What's the difference between outcomeTracking and the action plan's resolved[] array? resolved[] lists items that disappeared since last run with their original impact estimate — "how much the plan said this was worth." outcomeTracking goes further: for each resolved item with a target actor, it looks up the actual profit delta on that actor and tells you whether the expected impact actually materialized. resolved[] is "what was expected"; outcomeTracking is "what actually happened."

How does the calibration layer learn? Every outcome record with a definitive status (confirmed, overperformed, partial, underperformed, regressed) is appended to a rolling 500-record KV store grouped by action type. On each run, the stats are recomputed from the full history: accuracy as 1 − mean(|expected − actual| / expected) clamped to [0,1], confirmationRate as the fraction of records hitting confirmed/overperformed. The calibratedConfidence shown on nextBestAction is the harmonic mean of accuracy and confirmation rate — both signals must be healthy for the action type to earn trust. Cold start takes 3 samples per action type (MIN_CALIBRATION_SAMPLES); before that, calibratedConfidence stays null and the raw confidence tag continues to be used. All pure synthesis of existing data — no ML, no forecasting, no external APIs.
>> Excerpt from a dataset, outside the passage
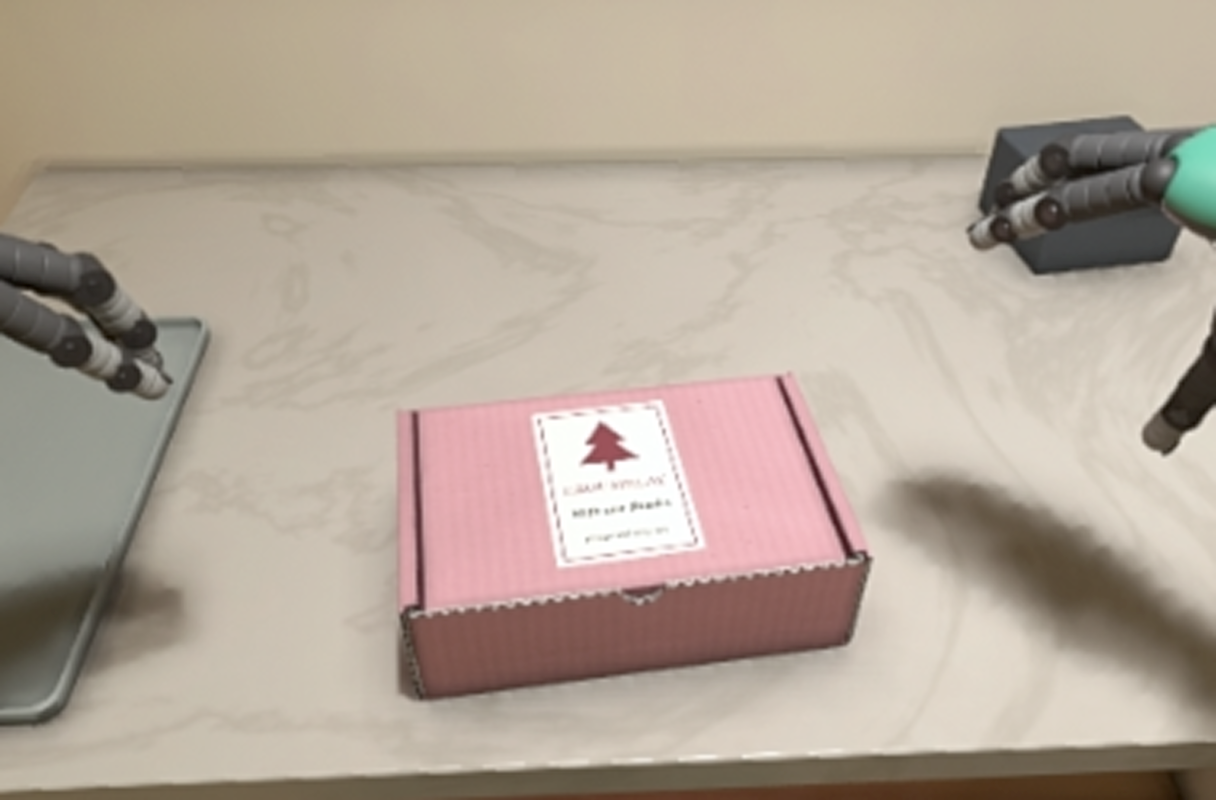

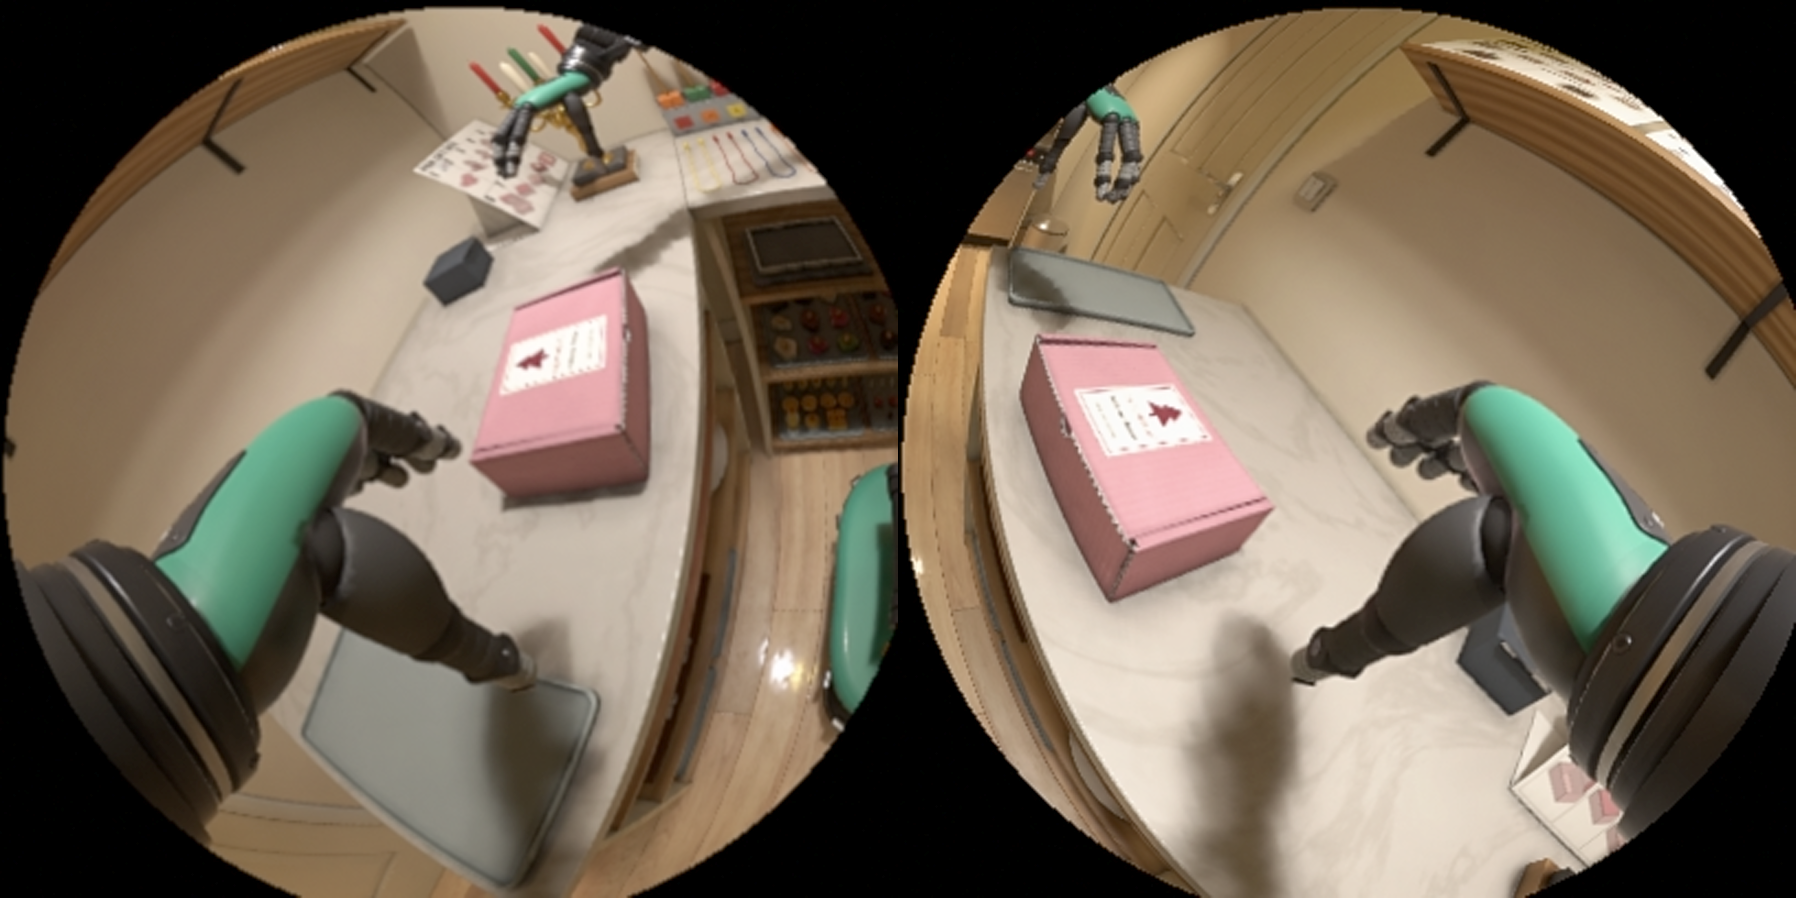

The core loop, again — because it's the whole point

Every feature in this actor — calibration, outcome tracking, learning insights, strategy summary, decision cards, the entire presentation layer — exists to make one behaviour trivial:

Open the run, read one field, do one thing. Re-run tomorrow.

That loop is the product. Schedule the actor, read nextBestAction each morning, follow the howToFix[] steps, and let outcomeTracking + calibration confirm whether the fix paid back. Every other field is supporting context for that single decision.

Integration with ApifyForge dashboard

This actor is one of the data sources that powers the ApifyForge dashboard. When connected to your ApifyForge account, fleet analytics data is visualized with trend charts, actor rankings, revenue projections, and health indicators. Schedule this actor to run daily and the dashboard will show historical trends, letting you track growth and spot issues before they become problems.